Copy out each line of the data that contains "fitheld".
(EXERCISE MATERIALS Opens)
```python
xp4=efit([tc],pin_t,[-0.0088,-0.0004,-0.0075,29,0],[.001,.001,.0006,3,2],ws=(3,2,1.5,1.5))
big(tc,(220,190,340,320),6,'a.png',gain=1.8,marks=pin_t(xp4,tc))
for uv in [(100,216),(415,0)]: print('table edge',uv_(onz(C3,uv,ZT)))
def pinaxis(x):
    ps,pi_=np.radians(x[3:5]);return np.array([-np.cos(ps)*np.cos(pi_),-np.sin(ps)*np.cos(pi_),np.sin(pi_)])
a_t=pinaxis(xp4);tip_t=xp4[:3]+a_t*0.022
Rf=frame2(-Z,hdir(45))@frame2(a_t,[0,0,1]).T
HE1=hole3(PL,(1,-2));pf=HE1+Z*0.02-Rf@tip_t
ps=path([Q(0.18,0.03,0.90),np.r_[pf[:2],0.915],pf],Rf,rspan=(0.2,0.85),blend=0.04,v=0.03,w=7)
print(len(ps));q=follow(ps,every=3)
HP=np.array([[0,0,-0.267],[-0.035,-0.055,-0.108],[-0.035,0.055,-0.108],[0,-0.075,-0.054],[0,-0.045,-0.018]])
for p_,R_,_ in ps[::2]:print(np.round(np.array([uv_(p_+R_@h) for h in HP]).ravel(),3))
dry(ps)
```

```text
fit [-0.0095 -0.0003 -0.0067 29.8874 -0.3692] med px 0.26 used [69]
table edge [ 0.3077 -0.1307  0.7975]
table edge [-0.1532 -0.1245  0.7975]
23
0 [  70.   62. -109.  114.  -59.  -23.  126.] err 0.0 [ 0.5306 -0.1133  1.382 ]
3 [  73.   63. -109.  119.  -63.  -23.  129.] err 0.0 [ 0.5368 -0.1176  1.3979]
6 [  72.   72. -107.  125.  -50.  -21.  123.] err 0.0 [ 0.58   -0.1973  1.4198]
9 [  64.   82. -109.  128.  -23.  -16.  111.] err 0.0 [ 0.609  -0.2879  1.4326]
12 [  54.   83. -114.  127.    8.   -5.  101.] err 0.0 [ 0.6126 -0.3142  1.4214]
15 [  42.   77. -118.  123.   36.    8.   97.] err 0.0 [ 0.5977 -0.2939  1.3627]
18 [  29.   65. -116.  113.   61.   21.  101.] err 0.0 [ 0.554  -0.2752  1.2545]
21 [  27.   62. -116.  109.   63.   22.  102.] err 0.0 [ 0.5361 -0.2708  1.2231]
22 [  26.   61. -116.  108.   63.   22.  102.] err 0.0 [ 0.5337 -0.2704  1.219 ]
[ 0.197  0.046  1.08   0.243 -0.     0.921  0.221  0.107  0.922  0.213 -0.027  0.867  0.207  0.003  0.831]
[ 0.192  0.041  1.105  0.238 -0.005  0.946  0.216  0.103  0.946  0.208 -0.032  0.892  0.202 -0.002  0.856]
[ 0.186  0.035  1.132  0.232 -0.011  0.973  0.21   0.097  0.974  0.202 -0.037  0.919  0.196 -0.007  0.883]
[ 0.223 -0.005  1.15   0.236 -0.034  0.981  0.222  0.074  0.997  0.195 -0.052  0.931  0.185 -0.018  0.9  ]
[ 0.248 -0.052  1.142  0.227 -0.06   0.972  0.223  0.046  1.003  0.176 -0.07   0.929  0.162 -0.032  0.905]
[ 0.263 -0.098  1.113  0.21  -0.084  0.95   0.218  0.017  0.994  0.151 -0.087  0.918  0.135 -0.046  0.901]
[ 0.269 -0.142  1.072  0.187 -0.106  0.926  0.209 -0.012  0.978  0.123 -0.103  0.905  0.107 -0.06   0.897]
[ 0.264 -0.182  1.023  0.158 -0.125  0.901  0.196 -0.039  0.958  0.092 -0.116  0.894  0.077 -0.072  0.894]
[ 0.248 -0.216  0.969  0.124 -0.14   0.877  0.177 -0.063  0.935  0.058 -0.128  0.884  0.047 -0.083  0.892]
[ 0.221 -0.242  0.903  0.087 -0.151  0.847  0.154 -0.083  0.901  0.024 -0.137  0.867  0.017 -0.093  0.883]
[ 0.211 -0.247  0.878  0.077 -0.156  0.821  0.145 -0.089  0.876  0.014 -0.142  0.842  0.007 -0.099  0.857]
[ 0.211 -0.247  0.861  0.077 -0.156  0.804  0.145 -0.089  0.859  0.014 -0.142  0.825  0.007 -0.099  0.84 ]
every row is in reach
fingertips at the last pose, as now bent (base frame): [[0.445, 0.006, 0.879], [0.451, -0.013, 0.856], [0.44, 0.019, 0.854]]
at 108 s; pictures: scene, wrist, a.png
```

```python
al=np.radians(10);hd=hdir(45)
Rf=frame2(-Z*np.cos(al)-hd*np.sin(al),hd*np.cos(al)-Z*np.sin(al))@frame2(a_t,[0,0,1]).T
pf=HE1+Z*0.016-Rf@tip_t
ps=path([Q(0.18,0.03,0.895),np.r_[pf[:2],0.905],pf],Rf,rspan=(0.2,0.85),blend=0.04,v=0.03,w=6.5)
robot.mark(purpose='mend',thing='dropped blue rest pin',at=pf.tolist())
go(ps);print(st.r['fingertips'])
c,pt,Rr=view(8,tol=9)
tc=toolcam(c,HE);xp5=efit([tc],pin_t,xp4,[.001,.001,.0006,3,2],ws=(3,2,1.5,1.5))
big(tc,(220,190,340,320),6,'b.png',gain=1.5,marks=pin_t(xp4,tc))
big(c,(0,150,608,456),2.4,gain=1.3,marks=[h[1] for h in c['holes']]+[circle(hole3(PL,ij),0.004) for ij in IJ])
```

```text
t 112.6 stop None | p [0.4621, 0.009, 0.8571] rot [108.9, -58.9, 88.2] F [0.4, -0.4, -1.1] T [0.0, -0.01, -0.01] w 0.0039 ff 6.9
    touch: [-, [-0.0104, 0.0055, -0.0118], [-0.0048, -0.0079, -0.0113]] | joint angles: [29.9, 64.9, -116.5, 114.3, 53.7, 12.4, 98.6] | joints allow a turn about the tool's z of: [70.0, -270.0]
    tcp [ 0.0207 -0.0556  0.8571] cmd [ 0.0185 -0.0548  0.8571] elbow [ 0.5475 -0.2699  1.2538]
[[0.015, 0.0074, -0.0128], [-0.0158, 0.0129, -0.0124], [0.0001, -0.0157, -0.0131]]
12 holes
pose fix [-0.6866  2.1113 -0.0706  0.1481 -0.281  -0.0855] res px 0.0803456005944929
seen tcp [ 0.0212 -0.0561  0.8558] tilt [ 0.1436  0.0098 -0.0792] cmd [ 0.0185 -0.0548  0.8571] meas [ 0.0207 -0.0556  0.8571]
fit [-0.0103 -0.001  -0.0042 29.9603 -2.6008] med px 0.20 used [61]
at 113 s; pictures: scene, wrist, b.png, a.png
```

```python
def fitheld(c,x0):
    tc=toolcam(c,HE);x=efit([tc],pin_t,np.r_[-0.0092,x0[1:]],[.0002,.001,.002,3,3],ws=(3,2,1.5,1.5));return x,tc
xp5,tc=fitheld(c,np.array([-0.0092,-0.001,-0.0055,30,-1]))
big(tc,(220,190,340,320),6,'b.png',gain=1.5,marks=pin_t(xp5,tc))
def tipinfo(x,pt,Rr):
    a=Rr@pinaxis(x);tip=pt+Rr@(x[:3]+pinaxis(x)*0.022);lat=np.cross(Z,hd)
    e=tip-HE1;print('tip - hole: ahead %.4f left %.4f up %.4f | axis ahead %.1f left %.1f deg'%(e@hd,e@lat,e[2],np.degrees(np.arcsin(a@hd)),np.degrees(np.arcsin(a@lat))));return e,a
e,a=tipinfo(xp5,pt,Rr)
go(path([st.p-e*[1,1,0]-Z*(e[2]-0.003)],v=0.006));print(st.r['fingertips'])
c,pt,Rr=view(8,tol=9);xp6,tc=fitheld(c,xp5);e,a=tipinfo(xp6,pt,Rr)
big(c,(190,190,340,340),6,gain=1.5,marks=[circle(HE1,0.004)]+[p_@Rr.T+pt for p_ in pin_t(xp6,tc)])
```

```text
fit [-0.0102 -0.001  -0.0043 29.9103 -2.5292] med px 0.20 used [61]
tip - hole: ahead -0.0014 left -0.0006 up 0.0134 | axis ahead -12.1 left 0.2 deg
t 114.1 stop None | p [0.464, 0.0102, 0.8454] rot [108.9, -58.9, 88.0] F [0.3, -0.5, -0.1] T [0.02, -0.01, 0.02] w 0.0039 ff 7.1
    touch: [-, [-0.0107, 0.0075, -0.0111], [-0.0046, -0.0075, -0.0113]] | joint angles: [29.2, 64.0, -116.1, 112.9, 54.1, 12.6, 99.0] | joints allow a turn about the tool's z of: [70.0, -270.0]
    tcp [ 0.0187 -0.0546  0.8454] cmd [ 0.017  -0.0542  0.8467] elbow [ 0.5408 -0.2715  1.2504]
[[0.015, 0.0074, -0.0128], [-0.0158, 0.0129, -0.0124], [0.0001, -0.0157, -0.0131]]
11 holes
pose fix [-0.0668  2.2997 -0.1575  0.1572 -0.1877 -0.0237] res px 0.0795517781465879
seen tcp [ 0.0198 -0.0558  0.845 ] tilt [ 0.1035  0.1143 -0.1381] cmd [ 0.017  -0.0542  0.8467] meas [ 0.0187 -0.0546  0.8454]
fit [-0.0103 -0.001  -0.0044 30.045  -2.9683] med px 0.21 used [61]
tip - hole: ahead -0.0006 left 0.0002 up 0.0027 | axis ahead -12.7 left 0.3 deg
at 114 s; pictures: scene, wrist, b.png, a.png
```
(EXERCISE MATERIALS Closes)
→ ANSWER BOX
def fitheld(c,x0):
xp5,tc=fitheld(c,np.array([-0.0092,-0.001,-0.0055,30,-1]))
c,pt,Rr=view(8,tol=9);xp6,tc=fitheld(c,xp5);e,a=tipinfo(xp6,pt,Rr)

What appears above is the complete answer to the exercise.